Testimonianza su Franco Scataglini
di Gilberto Severini , ottobre 1998

"I borghesi non hanno corpo". La frase, pronunciata col tono di una verita' palese e la voce gia' irritata per le eventuali contestazioni, la disse in una delle nostre lunghissime conversazioni dei tanti anni di amicizia. E quella frase mi pare riassuma esemplarmente lo sguardo di Franco sul mondo a cui, sostanzialmente, fu sempre coerente. In lui c'era un'ossessiva attenzione "fraterna" a chi del corpo rischiava d'essere espropriato.
Quando un poeta scompare e' inevitabile chiedersi che rapporto c'era tra la sua vita e la sua opera.
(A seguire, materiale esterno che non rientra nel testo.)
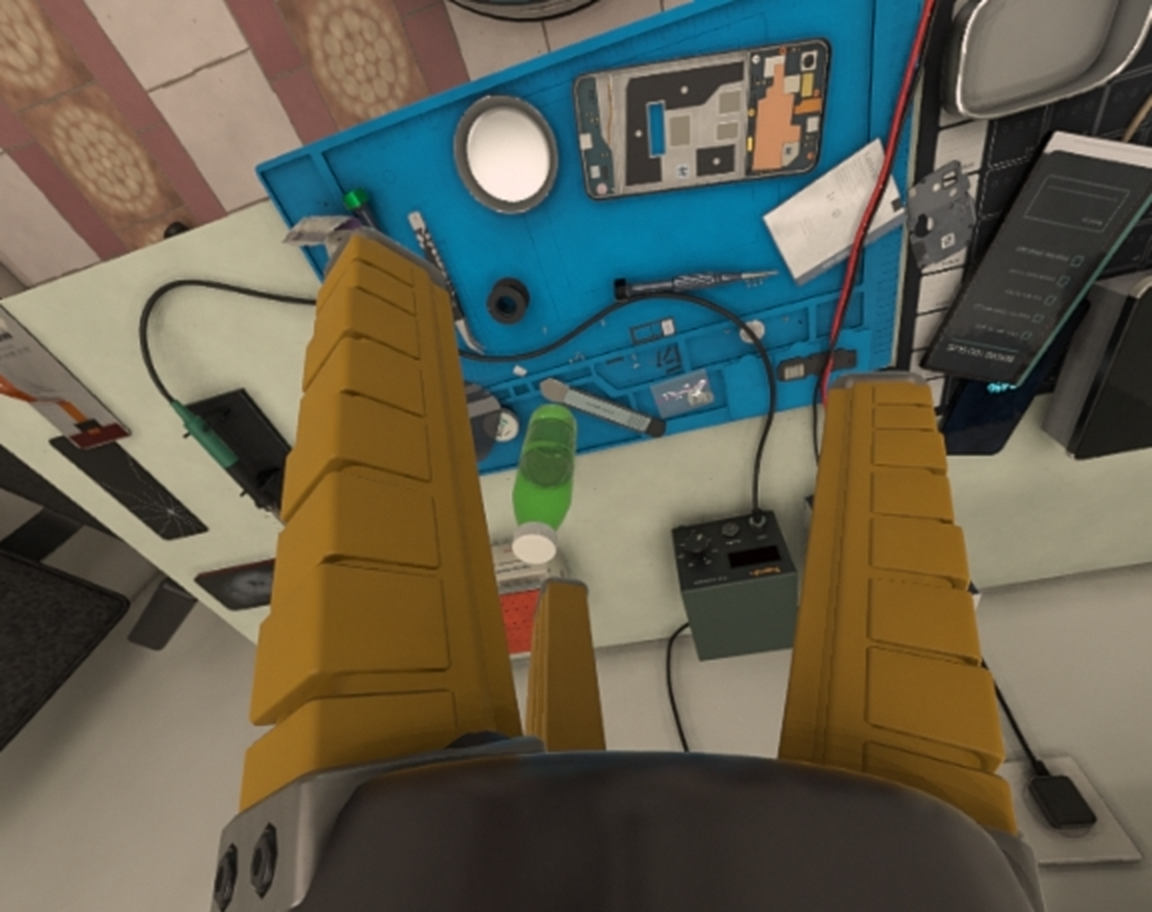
Credo che nel caso di Scataglini si possa affermare che il rapporto era tutto in questa urgenza, mai venuta meno, di svelare il mistero dell'eros, che riteneva l'esperienza piu' importante nel destino dell'individuo, e fare irrompere sulla scena le classi subalterne, gli esclusi. Infine, nella vita di Franco, gia' all'epoca delle sue letture di Simone Weil, sia l'itinerario della passione amorosa che il dolore degli emarginati gli apparivano sotto il segno di una solenne sacralita'. Tanto che parlandone, nel grigio dei nostri lunghissimi inverni degli anni sessanta, non era inconsueto che si commuovesse sino alle lacrime.